Program terapeutyczny trwa 6 tygodni. Składa się z 3 nurtów tej samej rzeki, która „płynie w stronę trzeźwego życia”. Pierwszy to jest profesjonalna terapia, którą prowadzą licencjonowani psychoterapeuci. W tej chwili są 2 panie, które świetnie potrafią pracować z księżmi alkoholikami. Terapia jest grupowa oraz indywidualna. Drugi nurt to terapia, którą umownie nazywamy: duchowo-religijno-kapłańska. To ona nadaje ośrodkowi specyfikę, której nie ma gdzie indziej. Mówimy tu o naszych problemach księżowskich. I nie chodzi o narzekanie na przełożonych, biskupów czy tych zakonnych. Po prostu dzielimy się tym, co jest ważne w naszym życiu, w powołaniu. Jak sobie w nim „radzimy” po pijanemu. I jak to robić na trzeźwo. Obowiązkowym elementem tej części jest uczestnictwo w mitingach AA. Ośrodek mieści się w domu parafialnym parafii św.
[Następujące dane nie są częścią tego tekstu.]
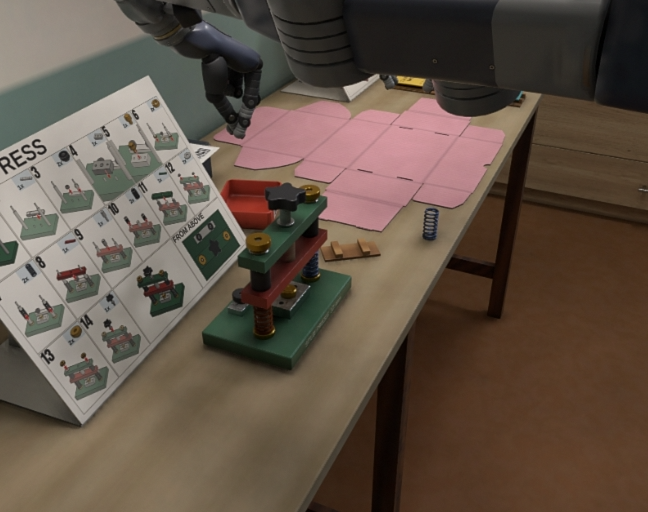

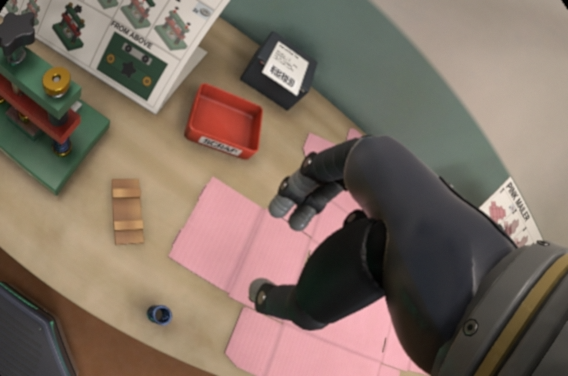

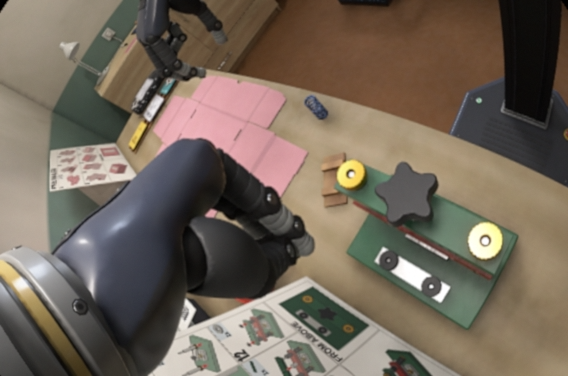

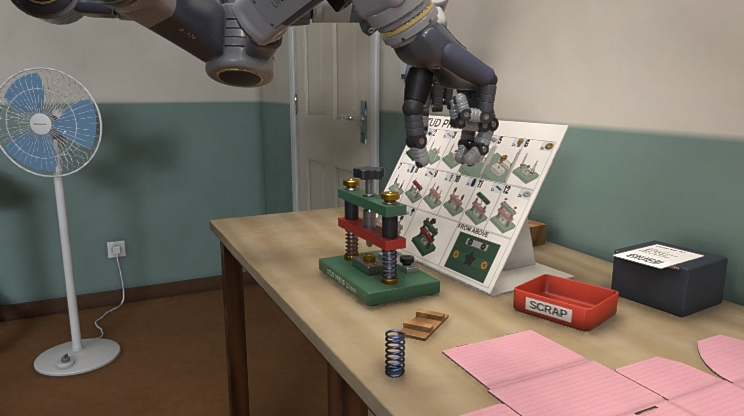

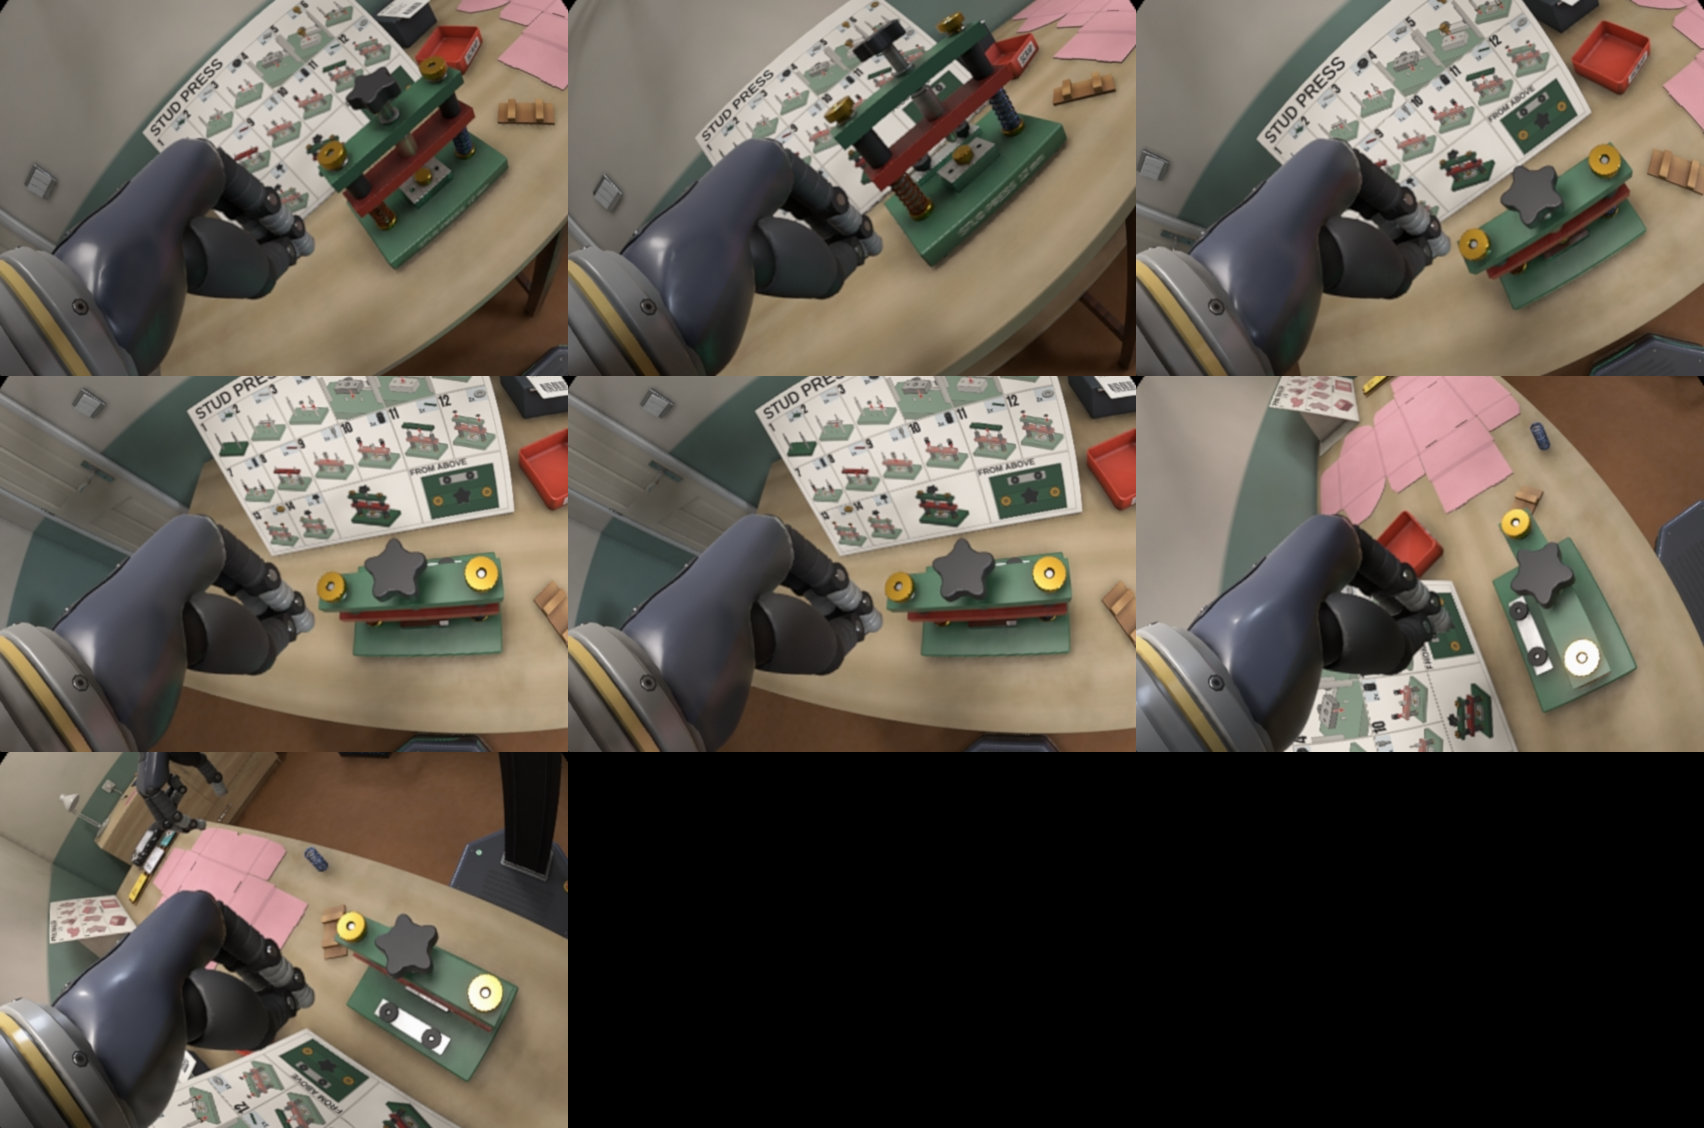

Bartłomieja w Kowalewie (patronem samego ośrodka jest św. Józef Opiekun), a mityngi są na miejscu. Uczestniczą w nich również kobiety i mężczyźni z parafii oraz okolicy. Ale chodzimy też razem do kaplicy, wspólnie się modlimy. Idziemy na koronkę do Miłosierdzia Bożego o 15.00. To są dla wielu księży atuty.
Ogromna większość księży, którzy przychodzą na terapię, jest jeszcze wierząca. Czasami pojawia się tak przygnieciony ksiądz, że z wiary niewiele zostało. Ale łaska Boża jest nieogarniona i żar się rozdmuchuje, a iskierka zaczyna płonąć… Bardzo ważne jest jednak to, że jest wspólnota kapłańska, dzięki czemu nie ma tematów tabu. Pod wpływem alkoholu człowiek traci kontrolę zachowań i nie jest łatwo o tym mówić innym.
Zwłaszcza księżom, wobec których oczekuje się wysokich standardów moralnych. A trzeci nurt?
To posługa w parafii. Od samego początku istnienia ośrodka parafianie zostali przygotowani do tego, że będą tu pomagać trzeźwiejący księża. Nie było kłopotów. Ludzie w Kowalewie są wspaniali. Chętnie słuchają kazań, chodzą do spowiedzi. Mówią, że nawet są bliższe ich życia niż gdzie indziej. Z nominacji biskupa jestem proboszczem, sam wiele razy dałem tu świadectwo. Wszyscy są już przyzwyczajeni.
Terapia alkoholowa jest trudna. Nie zawsze udaje się od razu, ludzie wracają do picia, ale najważniejsze, to przyznać się do problemu i zacząć szukać pomocy. Ilu księży spośród tych ponad 1100 przestało pić?
Statystyki są dość podobne na świecie. To zazwyczaj około 40 procent. Czasem księża do nas wracają po raz kolejny i wtedy się udaje. Ale nie zawsze. To choroba na całe życie.
Czy leczyły się u was kobiety?
Czasem zdarzają się siostry zakonne, przysyłają je przełożone. W historii ośrodka było ich około 20. Kilkanaście lat temu uczestniczyłem w próbie utworzenia takiego ośrodka dla sióstr zakonnych, w Stanach Zjednoczonych one są. Na razie nic z tego nie wyszło.
W sierpniu ksiądz z diecezji białostockiej odprawiał pijany mszę świętą. Ktoś to zgłosił, biskup skierował go na terapię. Jak się zachować w takiej sytuacji?
U nas w okolicy był niedawno przypadek, że pijany ksiądz odprawiał pogrzeb. Jedna pani zadzwoniła po policję. Przyjechali, pozwolili mu dokończyć, zbadali go alkomatem. To jest bardzo dobra reakcja. Jeżeli ktoś przychodzi do pracy pijany, ksiądz pijany pełni posługę, trzeba od razu reagować. Najpierw przez przełożonych, a jeśli to nie pomaga, działać radykalnie. Dla tego księdza to był taki szok, że mu to pomogło. Jest już po terapii. Takie zdecydowane działanie nazywa się w terapii „twardą miłością”. Ale do tego ludzie muszą dojrzeć. Dlatego trzeba głośno mówić o problemie choroby alkoholowej, która jest „demokratyczna”. Chorują księża, naukowe autorytety, nauczyciele, prawnicy, lekarze, politycy, dziennikarze, aktorzy i tak zwani zwyczajni ludzie. Coraz więcej kobiet. Zamiast czekać, aż wydarzy się tragedia, trzeba stawić czoło rzeczywistości.